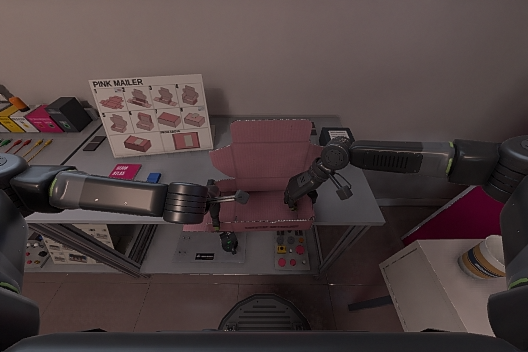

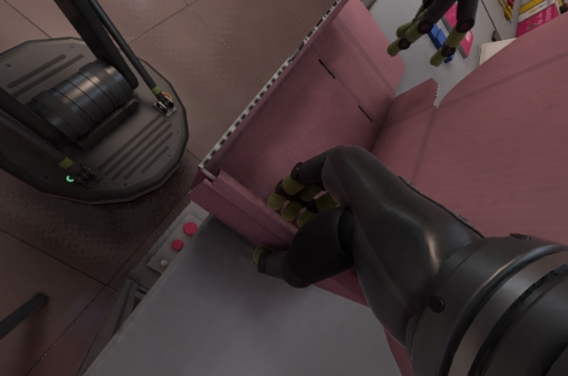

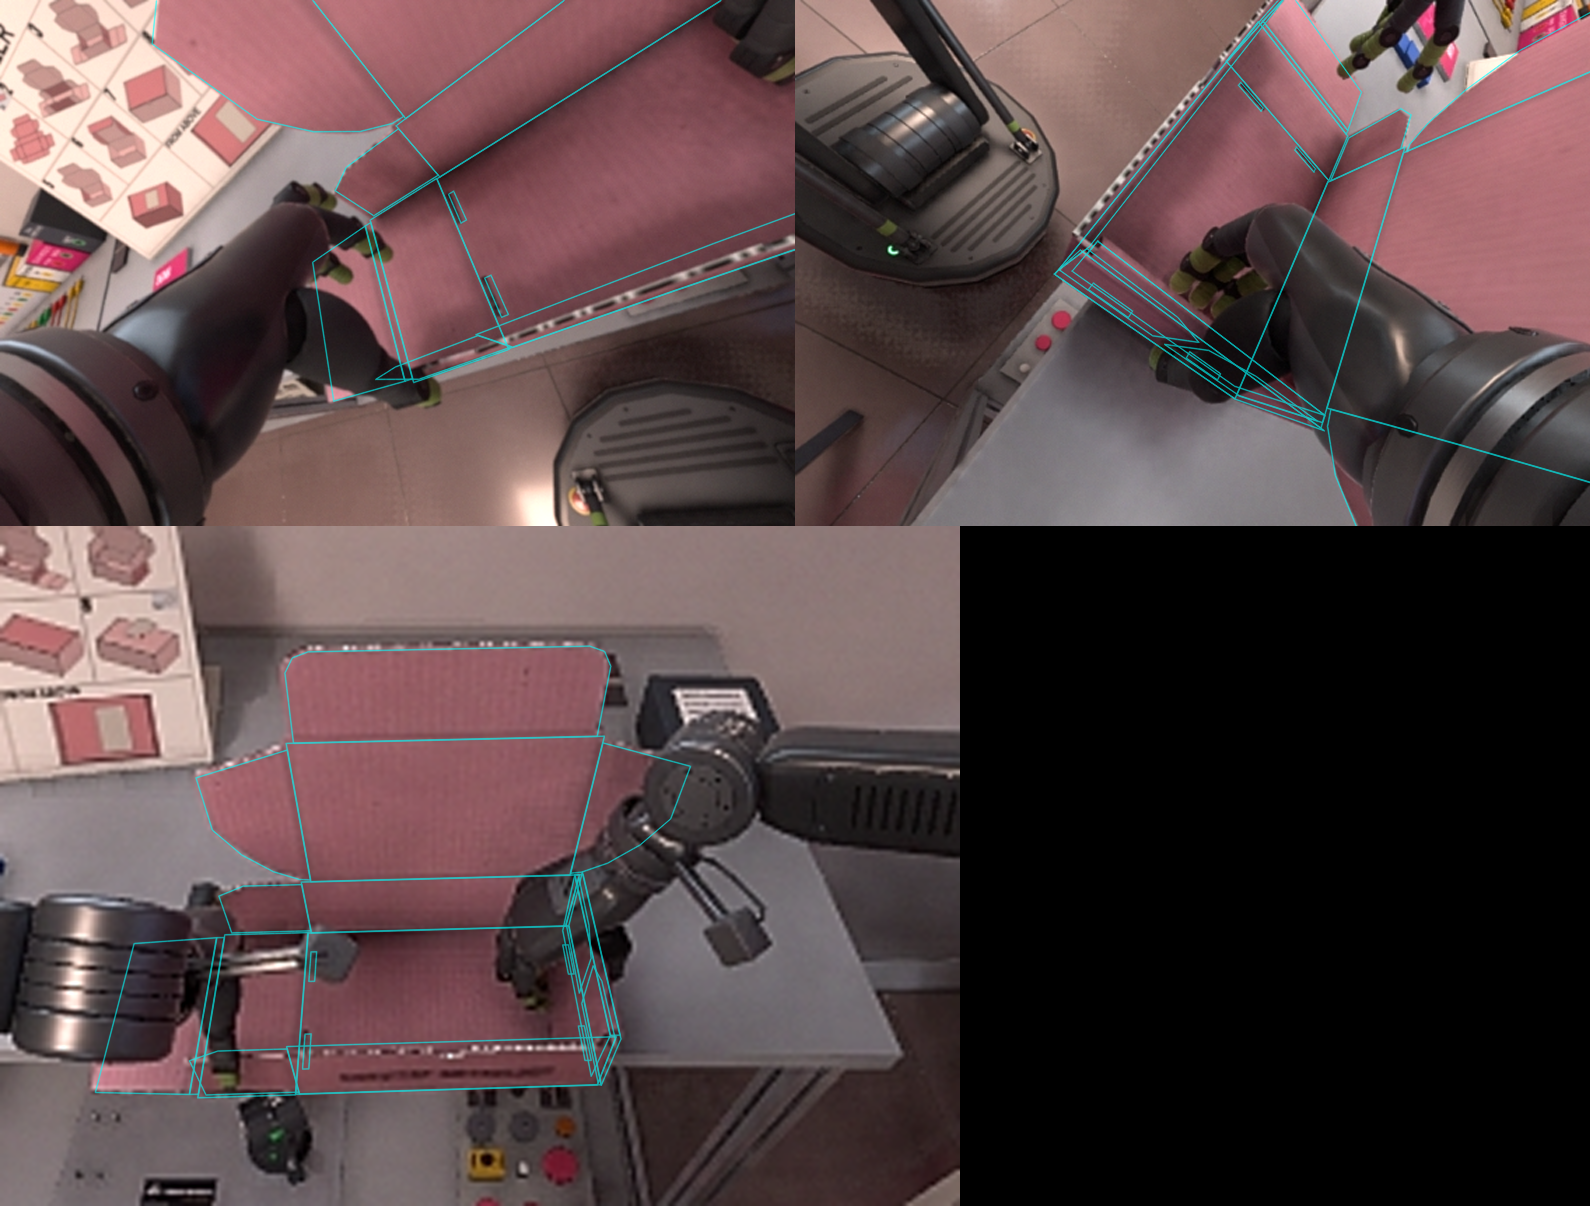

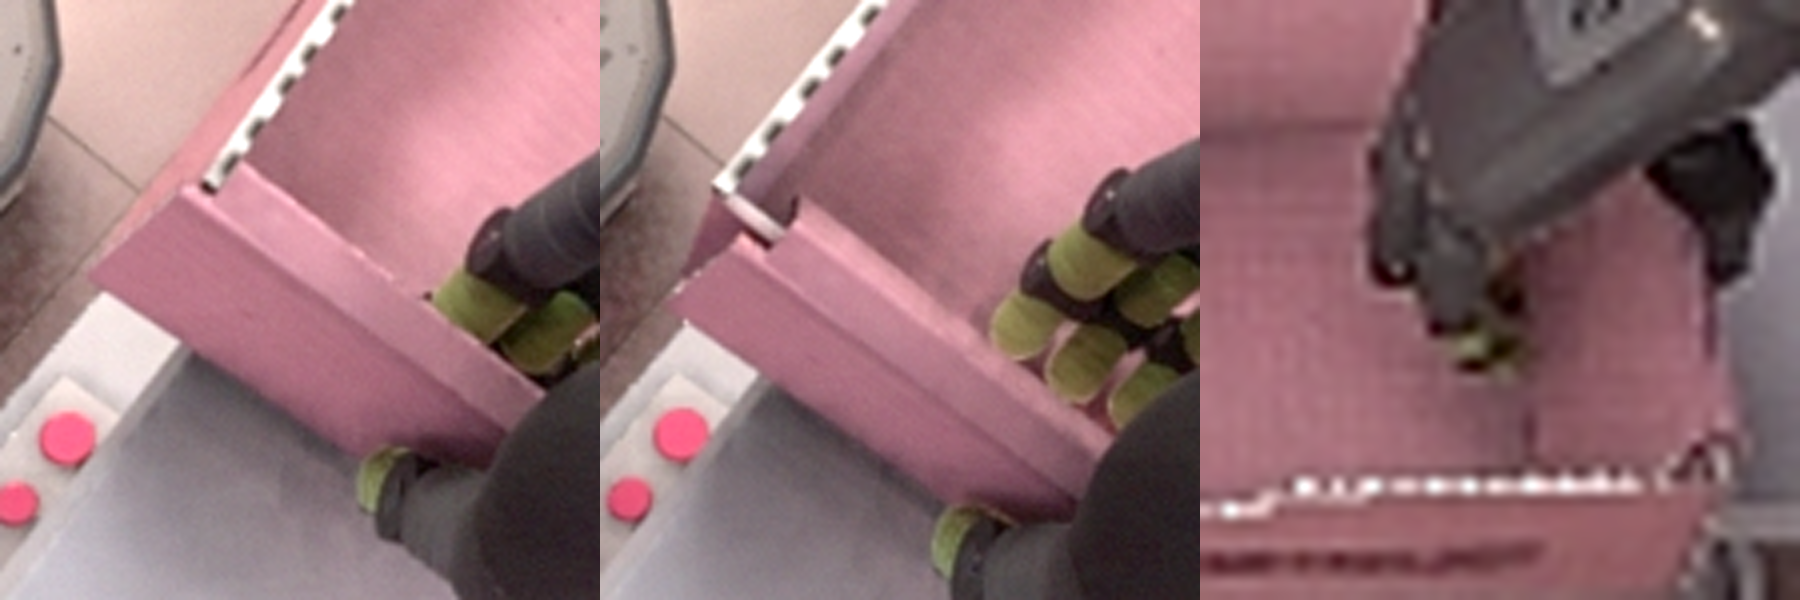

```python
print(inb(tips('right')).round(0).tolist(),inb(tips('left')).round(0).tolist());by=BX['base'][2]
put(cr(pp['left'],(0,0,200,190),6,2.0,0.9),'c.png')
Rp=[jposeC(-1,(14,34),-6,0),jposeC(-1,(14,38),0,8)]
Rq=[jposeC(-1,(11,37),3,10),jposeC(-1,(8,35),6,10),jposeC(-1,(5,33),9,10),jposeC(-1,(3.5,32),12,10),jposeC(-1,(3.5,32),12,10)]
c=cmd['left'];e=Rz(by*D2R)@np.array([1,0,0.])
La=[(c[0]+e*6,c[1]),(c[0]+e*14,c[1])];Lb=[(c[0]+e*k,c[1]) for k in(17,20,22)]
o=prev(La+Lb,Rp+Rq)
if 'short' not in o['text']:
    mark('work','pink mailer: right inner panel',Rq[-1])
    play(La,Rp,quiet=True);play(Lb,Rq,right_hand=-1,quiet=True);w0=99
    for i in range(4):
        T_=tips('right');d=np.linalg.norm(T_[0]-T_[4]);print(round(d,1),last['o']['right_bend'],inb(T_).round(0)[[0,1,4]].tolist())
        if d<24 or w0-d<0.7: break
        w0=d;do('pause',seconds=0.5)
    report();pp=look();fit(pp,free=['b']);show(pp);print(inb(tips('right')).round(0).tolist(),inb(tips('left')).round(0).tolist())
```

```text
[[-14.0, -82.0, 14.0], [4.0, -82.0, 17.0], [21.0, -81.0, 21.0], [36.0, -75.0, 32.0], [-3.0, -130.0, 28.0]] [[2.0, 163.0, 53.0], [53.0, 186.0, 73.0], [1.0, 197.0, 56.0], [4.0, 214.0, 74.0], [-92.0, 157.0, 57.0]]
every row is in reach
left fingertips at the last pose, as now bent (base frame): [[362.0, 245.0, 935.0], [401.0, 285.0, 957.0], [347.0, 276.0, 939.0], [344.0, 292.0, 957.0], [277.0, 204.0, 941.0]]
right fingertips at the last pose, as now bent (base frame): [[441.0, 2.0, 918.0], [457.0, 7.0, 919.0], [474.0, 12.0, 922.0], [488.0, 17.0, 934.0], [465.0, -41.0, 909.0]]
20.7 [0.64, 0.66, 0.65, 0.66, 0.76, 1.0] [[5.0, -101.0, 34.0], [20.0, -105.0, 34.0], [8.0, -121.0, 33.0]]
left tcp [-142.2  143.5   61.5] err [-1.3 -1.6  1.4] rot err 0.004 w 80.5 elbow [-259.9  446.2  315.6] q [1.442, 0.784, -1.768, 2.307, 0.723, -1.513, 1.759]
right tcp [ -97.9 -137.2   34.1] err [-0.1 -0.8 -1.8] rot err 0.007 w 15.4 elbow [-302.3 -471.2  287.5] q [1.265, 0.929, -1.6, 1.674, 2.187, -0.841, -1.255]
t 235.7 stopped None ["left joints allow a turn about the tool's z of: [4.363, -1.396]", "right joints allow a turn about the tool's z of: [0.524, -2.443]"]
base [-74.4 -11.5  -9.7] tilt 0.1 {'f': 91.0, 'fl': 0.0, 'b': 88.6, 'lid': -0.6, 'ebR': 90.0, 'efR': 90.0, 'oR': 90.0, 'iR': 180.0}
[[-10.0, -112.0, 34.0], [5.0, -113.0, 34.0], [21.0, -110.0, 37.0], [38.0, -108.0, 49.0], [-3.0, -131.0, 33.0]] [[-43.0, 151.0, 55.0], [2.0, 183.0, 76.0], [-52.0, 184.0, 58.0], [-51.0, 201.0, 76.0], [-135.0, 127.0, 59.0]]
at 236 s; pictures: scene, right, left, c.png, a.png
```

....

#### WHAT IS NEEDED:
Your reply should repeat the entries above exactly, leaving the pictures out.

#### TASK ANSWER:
```python
print(inb(tips('right')).round(0).tolist(),inb(tips('left')).round(0).tolist());by=BX['base'][2]
put(cr(pp['left'],(0,0,200,190),6,2.0,0.9),'c.png')
Rp=[jposeC(-1,(14,34),-6,0),jposeC(-1,(14,38),0,8)]
Rq=[jposeC(-1,(11,37),3,10),jposeC(-1,(8,35),6,10),jposeC(-1,(5,33),9,10),jposeC(-1,(3.5,32),12,10),jposeC(-1,(3.5,32),12,10)]
c=cmd['left'];e=Rz(by*D2R)@np.array([1,0,0.])
La=[(c[0]+e*6,c[1]),(c[0]+e*14,c[1])];Lb=[(c[0]+e*k,c[1]) for k in(17,20,22)]
o=prev(La+Lb,Rp+Rq)
if 'short' not in o['text']:
    mark('work','pink mailer: right inner panel',Rq[-1])
    play(La,Rp,quiet=True);play(Lb,Rq,right_hand=-1,quiet=True);w0=99
    for i in range(4):
        T_=tips('right');d=np.linalg.norm(T_[0]-T_[4]);print(round(d,1),last['o']['right_bend'],inb(T_).round(0)[[0,1,4]].tolist())
        if d<24 or w0-d<0.7: break
        w0=d;do('pause',seconds=0.5)
    report();pp=look();fit(pp,free=['b']);show(pp);print(inb(tips('right')).round(0).tolist(),inb(tips('left')).round(0).tolist())
```

```text
[[-14.0, -82.0, 14.0], [4.0, -82.0, 17.0], [21.0, -81.0, 21.0], [36.0, -75.0, 32.0], [-3.0, -130.0, 28.0]] [[2.0, 163.0, 53.0], [53.0, 186.0, 73.0], [1.0, 197.0, 56.0], [4.0, 214.0, 74.0], [-92.0, 157.0, 57.0]]
every row is in reach
left fingertips at the last pose, as now bent (base frame): [[362.0, 245.0, 935.0], [401.0, 285.0, 957.0], [347.0, 276.0, 939.0], [344.0, 292.0, 957.0], [277.0, 204.0, 941.0]]
right fingertips at the last pose, as now bent (base frame): [[441.0, 2.0, 918.0], [457.0, 7.0, 919.0], [474.0, 12.0, 922.0], [488.0, 17.0, 934.0], [465.0, -41.0, 909.0]]
20.7 [0.64, 0.66, 0.65, 0.66, 0.76, 1.0] [[5.0, -101.0, 34.0], [20.0, -105.0, 34.0], [8.0, -121.0, 33.0]]
left tcp [-142.2  143.5   61.5] err [-1.3 -1.6  1.4] rot err 0.004 w 80.5 elbow [-259.9  446.2  315.6] q [1.442, 0.784, -1.768, 2.307, 0.723, -1.513, 1.759]
right tcp [ -97.9 -137.2   34.1] err [-0.1 -0.8 -1.8] rot err 0.007 w 15.4 elbow [-302.3 -471.2  287.5] q [1.265, 0.929, -1.6, 1.674, 2.187, -0.841, -1.255]
t 235.7 stopped None ["left joints allow a turn about the tool's z of: [4.363, -1.396]", "right joints allow a turn about the tool's z of: [0.524, -2.443]"]
base [-74.4 -11.5  -9.7] tilt 0.1 {'f': 91.0, 'fl': 0.0, 'b': 88.6, 'lid': -0.6, 'ebR': 90.0, 'efR': 90.0, 'oR': 90.0, 'iR': 180.0}
[[-10.0, -112.0, 34.0], [5.0, -113.0, 34.0], [21.0, -110.0, 37.0], [38.0, -108.0, 49.0], [-3.0, -131.0, 33.0]] [[-43.0, 151.0, 55.0], [2.0, 183.0, 76.0], [-52.0, 184.0, 58.0], [-51.0, 201.0, 76.0], [-135.0, 127.0, 59.0]]
at 236 s; pictures: scene, right, left, c.png, a.png
```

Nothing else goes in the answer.